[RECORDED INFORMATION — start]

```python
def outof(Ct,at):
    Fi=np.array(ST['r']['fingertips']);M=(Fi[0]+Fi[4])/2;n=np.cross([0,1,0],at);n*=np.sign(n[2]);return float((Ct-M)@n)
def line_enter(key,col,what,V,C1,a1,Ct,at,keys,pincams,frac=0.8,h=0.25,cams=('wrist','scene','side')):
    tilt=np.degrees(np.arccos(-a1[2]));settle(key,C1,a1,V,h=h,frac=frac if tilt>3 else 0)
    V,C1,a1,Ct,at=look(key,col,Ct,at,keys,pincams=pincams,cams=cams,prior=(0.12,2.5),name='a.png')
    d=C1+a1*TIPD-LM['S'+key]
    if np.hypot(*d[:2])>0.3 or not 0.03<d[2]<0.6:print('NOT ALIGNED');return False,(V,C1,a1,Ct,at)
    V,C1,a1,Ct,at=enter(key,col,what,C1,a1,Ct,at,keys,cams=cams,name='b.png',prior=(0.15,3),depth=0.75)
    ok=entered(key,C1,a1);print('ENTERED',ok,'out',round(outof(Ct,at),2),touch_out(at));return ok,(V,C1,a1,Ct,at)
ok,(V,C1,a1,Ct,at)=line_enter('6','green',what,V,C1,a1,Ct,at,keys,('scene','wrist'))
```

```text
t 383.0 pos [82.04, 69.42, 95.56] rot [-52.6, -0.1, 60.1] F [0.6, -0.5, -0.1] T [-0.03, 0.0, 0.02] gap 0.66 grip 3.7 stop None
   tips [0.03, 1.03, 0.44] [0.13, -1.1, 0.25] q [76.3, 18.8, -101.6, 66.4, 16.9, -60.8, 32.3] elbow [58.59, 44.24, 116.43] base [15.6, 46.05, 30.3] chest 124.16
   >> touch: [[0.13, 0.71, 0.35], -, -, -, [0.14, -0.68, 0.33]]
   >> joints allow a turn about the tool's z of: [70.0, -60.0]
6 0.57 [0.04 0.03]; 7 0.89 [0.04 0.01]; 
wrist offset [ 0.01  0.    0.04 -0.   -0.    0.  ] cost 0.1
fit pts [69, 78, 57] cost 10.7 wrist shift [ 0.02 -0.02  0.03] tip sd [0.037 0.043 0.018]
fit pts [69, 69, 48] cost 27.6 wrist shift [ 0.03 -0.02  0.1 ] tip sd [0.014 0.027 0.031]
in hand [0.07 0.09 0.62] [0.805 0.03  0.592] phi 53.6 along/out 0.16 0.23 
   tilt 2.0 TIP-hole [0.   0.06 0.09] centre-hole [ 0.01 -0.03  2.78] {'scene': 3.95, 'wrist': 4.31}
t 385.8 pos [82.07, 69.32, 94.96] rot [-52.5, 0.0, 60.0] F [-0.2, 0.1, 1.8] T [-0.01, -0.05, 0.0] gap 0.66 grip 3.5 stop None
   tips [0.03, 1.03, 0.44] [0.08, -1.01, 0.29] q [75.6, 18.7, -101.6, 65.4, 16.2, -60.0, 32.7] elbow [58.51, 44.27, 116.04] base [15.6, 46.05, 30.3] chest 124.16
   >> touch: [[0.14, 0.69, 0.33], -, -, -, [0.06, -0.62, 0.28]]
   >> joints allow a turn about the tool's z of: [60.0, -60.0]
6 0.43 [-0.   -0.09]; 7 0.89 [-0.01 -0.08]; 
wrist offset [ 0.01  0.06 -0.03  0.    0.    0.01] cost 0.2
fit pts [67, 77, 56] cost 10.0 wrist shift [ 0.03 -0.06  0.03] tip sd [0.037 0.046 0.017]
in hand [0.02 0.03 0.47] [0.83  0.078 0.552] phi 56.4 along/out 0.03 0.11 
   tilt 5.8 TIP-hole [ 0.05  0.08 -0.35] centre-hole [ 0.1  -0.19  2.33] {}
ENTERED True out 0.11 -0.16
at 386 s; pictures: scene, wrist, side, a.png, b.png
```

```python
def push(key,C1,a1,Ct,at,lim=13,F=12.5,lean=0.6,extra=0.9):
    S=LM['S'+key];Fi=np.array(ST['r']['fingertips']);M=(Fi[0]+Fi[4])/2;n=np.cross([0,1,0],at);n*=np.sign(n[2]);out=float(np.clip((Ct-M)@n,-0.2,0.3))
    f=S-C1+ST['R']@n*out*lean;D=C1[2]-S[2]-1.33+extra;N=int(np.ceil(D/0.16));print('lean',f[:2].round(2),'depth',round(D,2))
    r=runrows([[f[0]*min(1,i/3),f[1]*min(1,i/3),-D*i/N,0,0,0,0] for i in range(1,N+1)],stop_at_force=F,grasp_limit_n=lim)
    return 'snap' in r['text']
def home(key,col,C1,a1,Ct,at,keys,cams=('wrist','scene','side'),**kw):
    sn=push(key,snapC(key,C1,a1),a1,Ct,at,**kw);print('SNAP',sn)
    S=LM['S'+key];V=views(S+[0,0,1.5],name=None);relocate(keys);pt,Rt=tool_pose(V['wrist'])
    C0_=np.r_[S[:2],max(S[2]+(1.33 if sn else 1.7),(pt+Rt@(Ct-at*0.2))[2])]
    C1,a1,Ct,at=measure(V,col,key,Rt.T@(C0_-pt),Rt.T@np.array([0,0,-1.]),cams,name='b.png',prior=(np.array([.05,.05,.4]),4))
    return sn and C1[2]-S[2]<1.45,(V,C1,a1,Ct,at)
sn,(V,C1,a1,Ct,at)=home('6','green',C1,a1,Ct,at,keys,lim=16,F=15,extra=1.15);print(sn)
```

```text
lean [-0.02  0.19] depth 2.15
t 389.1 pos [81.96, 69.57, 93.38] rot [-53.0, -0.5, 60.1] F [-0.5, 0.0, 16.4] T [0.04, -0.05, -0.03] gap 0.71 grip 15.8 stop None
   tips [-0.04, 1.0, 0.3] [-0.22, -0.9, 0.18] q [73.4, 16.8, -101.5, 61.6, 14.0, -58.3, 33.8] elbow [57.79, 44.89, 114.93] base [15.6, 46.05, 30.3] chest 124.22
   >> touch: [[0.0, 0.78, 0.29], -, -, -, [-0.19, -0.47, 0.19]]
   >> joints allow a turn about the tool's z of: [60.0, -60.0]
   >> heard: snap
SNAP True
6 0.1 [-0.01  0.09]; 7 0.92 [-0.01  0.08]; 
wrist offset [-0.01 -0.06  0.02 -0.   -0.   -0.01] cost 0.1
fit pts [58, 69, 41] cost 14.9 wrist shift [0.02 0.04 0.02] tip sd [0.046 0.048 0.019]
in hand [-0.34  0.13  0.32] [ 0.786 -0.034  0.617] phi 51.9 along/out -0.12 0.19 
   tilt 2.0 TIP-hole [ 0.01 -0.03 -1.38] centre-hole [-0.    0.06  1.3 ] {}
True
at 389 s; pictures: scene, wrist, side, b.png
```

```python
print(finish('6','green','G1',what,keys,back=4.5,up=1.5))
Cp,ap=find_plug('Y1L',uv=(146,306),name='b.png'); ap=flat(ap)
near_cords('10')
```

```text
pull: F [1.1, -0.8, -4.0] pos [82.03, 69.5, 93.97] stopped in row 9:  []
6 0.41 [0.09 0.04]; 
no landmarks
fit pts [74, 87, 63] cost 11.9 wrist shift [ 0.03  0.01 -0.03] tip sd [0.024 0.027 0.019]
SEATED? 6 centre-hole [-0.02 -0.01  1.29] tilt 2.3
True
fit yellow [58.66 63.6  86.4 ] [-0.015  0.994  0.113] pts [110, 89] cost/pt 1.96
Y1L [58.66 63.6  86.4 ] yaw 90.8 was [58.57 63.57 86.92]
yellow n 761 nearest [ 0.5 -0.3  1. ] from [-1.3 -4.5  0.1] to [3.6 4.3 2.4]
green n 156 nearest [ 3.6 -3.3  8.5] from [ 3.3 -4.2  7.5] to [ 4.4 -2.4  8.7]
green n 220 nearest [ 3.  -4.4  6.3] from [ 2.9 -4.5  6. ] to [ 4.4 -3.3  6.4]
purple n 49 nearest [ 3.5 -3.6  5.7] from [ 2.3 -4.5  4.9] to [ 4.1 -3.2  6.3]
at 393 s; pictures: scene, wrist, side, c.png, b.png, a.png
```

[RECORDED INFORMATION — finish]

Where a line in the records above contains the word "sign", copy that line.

    Fi=np.array(ST['r']['fingertips']);M=(Fi[0]+Fi[4])/2;n=np.cross([0,1,0],at);n*=np.sign(n[2]);return float((Ct-M)@n)
    S=LM['S'+key];Fi=np.array(ST['r']['fingertips']);M=(Fi[0]+Fi[4])/2;n=np.cross([0,1,0],at);n*=np.sign(n[2]);out=float(np.clip((Ct-M)@n,-0.2,0.3))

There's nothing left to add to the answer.